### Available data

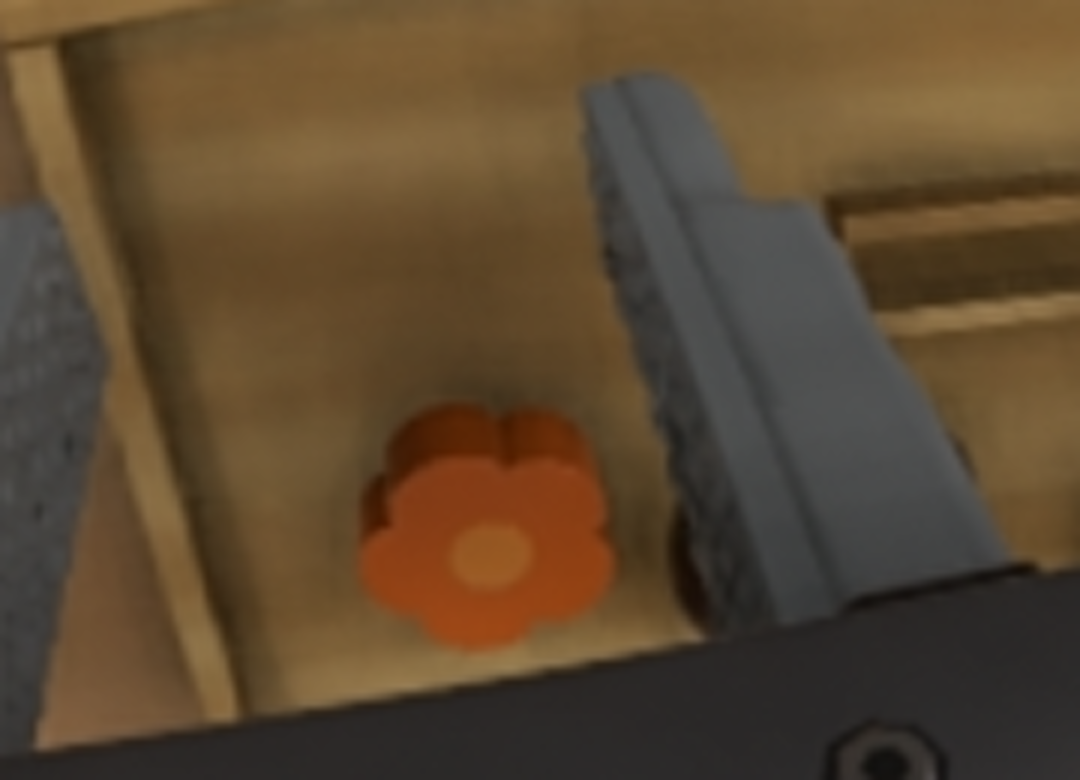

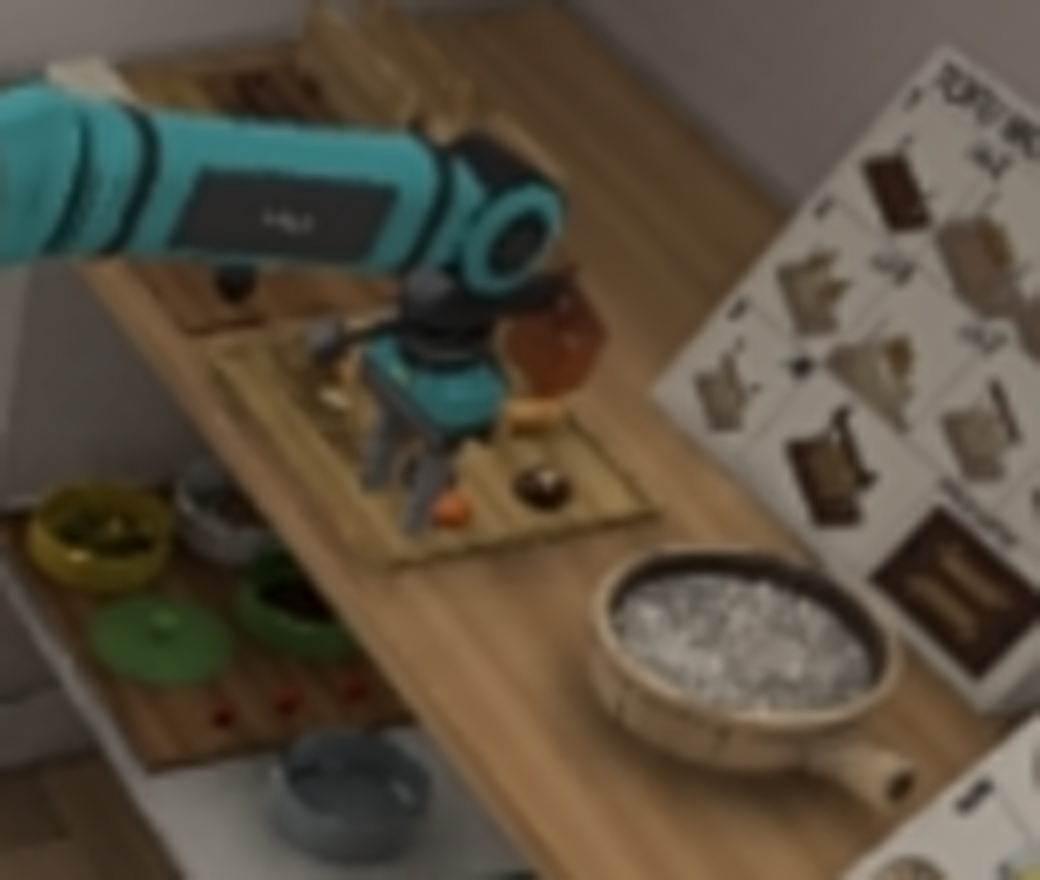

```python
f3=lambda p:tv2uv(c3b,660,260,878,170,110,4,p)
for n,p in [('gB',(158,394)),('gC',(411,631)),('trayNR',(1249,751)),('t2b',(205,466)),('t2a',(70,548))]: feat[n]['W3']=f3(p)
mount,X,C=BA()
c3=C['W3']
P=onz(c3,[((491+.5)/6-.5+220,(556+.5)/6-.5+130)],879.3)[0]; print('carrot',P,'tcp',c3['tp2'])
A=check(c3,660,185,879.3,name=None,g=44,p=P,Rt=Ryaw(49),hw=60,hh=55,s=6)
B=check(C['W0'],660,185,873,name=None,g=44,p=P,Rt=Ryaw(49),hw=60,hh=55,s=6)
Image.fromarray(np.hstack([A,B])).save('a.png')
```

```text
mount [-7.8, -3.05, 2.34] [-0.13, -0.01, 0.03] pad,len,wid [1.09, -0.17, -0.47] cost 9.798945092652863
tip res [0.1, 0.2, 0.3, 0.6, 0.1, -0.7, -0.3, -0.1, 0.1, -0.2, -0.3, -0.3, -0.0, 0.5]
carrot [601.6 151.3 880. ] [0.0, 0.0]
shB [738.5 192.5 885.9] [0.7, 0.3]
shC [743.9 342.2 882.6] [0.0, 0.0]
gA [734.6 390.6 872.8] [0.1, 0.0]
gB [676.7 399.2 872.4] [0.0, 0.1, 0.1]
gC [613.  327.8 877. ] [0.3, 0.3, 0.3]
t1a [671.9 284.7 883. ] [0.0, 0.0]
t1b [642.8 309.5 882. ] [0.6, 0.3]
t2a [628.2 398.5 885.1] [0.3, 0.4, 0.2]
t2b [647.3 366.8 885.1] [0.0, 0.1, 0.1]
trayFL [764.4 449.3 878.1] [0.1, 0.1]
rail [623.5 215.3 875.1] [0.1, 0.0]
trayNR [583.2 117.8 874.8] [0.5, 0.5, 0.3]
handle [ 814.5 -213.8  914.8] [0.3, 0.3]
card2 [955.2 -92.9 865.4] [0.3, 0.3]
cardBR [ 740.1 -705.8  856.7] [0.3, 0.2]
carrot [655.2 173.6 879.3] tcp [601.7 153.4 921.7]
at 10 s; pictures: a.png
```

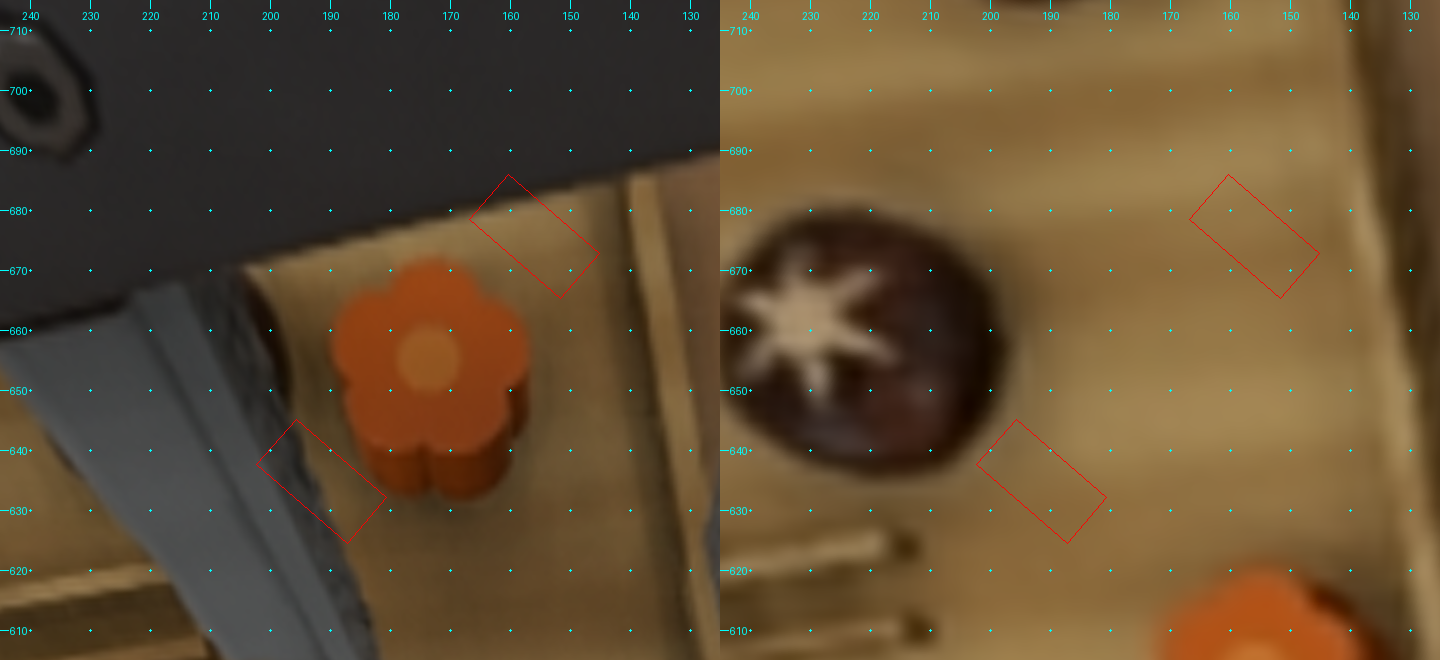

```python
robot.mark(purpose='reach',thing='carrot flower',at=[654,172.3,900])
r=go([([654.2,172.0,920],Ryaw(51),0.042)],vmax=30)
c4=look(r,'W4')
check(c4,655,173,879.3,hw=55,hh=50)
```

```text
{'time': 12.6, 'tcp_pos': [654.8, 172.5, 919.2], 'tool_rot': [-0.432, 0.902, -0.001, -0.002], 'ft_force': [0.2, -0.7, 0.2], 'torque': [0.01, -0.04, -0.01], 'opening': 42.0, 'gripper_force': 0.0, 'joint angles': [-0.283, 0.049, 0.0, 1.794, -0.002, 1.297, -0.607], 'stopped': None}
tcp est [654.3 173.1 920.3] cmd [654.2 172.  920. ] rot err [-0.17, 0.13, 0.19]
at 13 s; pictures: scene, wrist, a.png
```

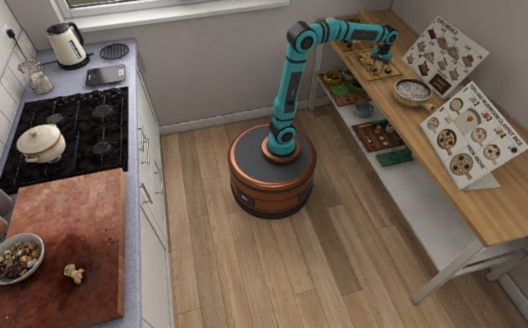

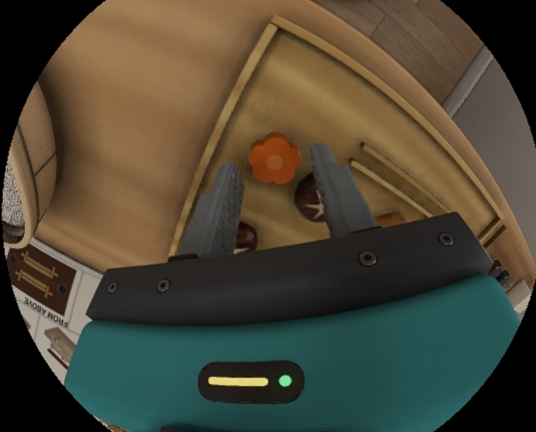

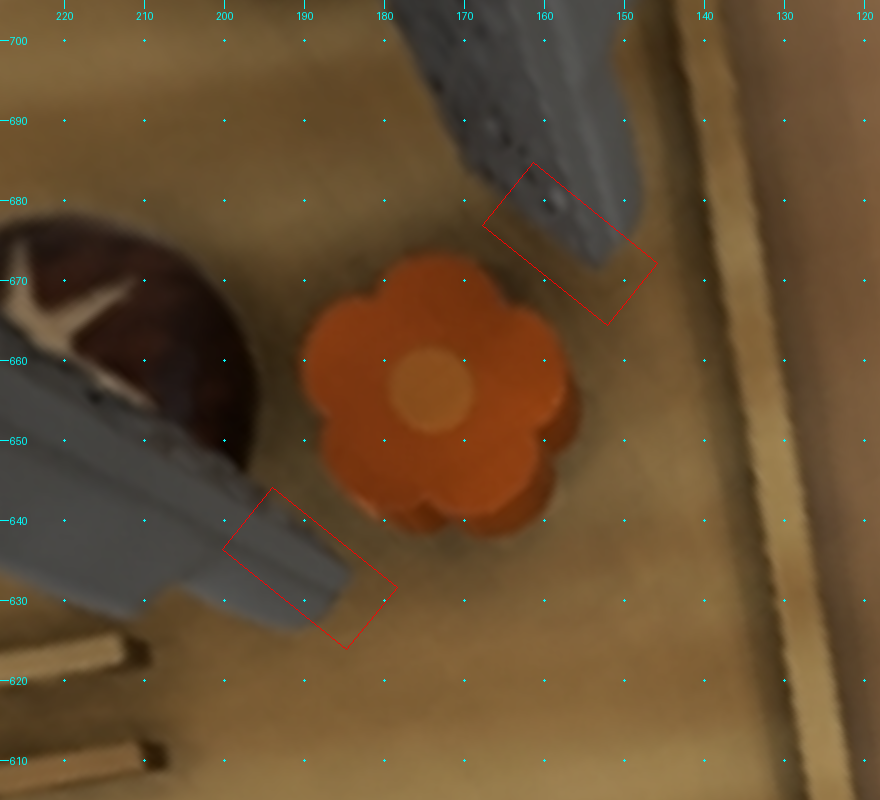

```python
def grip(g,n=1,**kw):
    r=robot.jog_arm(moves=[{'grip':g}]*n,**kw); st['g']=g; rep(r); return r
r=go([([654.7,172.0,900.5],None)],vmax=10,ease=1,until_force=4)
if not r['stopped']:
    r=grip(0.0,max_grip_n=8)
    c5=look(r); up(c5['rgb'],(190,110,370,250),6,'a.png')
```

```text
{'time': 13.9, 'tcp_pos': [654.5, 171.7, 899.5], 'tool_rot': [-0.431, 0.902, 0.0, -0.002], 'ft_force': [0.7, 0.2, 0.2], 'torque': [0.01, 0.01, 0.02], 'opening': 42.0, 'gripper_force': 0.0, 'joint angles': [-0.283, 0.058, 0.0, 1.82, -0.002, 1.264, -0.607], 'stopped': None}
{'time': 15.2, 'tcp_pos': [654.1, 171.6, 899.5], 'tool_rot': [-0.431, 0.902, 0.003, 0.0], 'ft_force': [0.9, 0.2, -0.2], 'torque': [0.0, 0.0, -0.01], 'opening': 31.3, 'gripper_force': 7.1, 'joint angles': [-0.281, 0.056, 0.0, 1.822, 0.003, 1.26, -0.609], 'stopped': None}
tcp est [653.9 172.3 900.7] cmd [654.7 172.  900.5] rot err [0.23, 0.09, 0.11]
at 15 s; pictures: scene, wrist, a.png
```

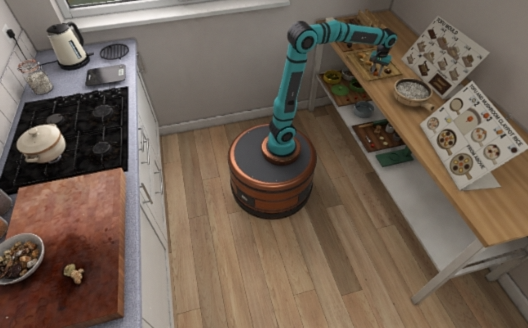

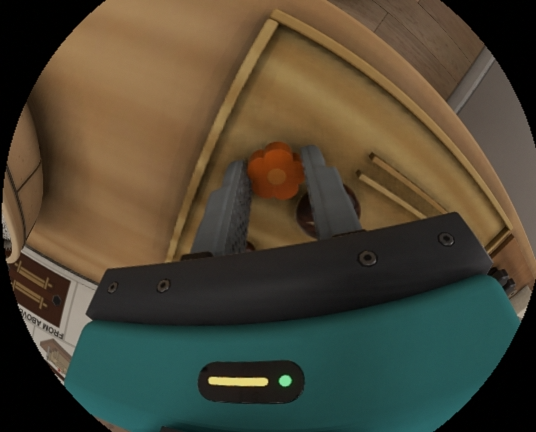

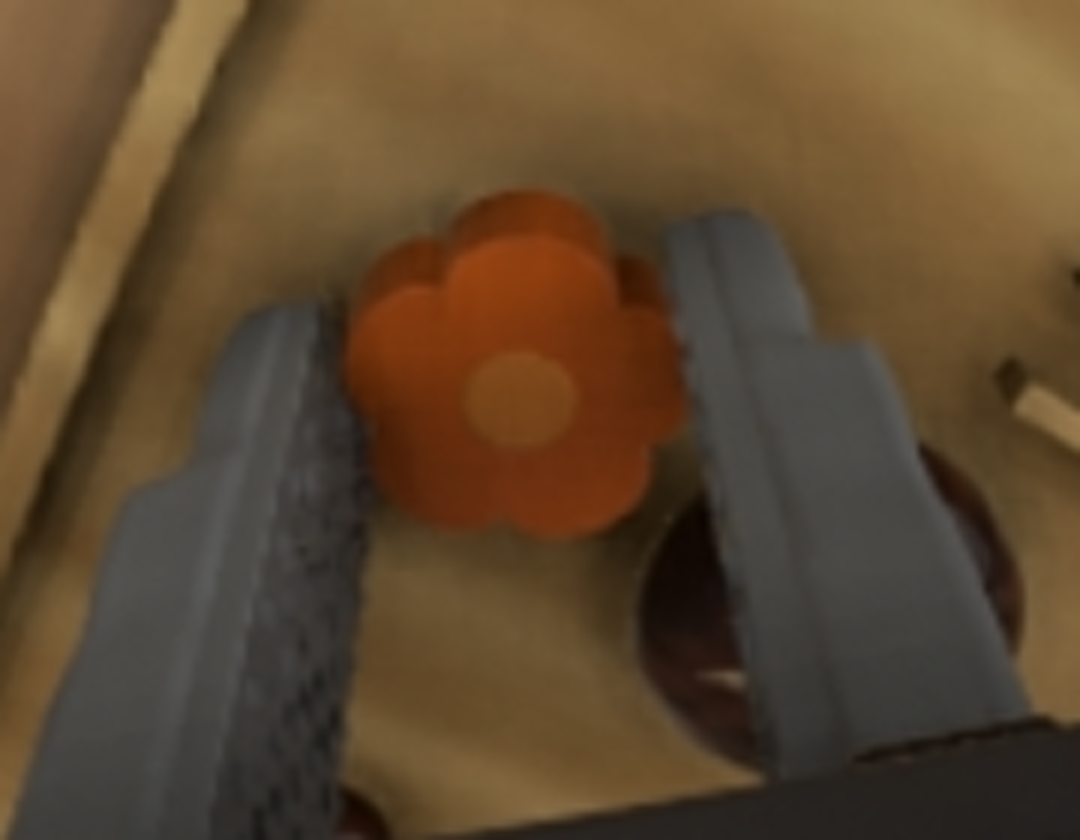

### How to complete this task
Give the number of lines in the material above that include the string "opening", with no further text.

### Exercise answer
3